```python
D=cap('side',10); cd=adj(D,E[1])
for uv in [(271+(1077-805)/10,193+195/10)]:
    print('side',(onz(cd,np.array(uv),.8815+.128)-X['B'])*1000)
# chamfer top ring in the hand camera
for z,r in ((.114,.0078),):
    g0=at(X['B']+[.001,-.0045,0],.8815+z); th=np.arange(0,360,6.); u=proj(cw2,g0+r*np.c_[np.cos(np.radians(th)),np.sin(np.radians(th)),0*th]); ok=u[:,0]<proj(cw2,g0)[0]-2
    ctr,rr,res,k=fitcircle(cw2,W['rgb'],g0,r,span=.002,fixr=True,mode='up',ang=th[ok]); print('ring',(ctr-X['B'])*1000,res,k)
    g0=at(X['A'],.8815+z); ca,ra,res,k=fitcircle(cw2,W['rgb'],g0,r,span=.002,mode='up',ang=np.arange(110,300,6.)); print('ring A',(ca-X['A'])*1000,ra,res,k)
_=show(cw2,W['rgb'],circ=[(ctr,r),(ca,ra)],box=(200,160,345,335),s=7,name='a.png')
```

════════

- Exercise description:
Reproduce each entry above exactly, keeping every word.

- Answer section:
```python
D=cap('side',10); cd=adj(D,E[1])
for uv in [(271+(1077-805)/10,193+195/10)]:
    print('side',(onz(cd,np.array(uv),.8815+.128)-X['B'])*1000)
# chamfer top ring in the hand camera
for z,r in ((.114,.0078),):
    g0=at(X['B']+[.001,-.0045,0],.8815+z); th=np.arange(0,360,6.); u=proj(cw2,g0+r*np.c_[np.cos(np.radians(th)),np.sin(np.radians(th)),0*th]); ok=u[:,0]<proj(cw2,g0)[0]-2
    ctr,rr,res,k=fitcircle(cw2,W['rgb'],g0,r,span=.002,fixr=True,mode='up',ang=th[ok]); print('ring',(ctr-X['B'])*1000,res,k)
    g0=at(X['A'],.8815+z); ca,ra,res,k=fitcircle(cw2,W['rgb'],g0,r,span=.002,mode='up',ang=np.arange(110,300,6.)); print('ring A',(ca-X['A'])*1000,ra,res,k)
_=show(cw2,W['rgb'],circ=[(ctr,r),(ca,ra)],box=(200,160,345,335),s=7,name='a.png')
```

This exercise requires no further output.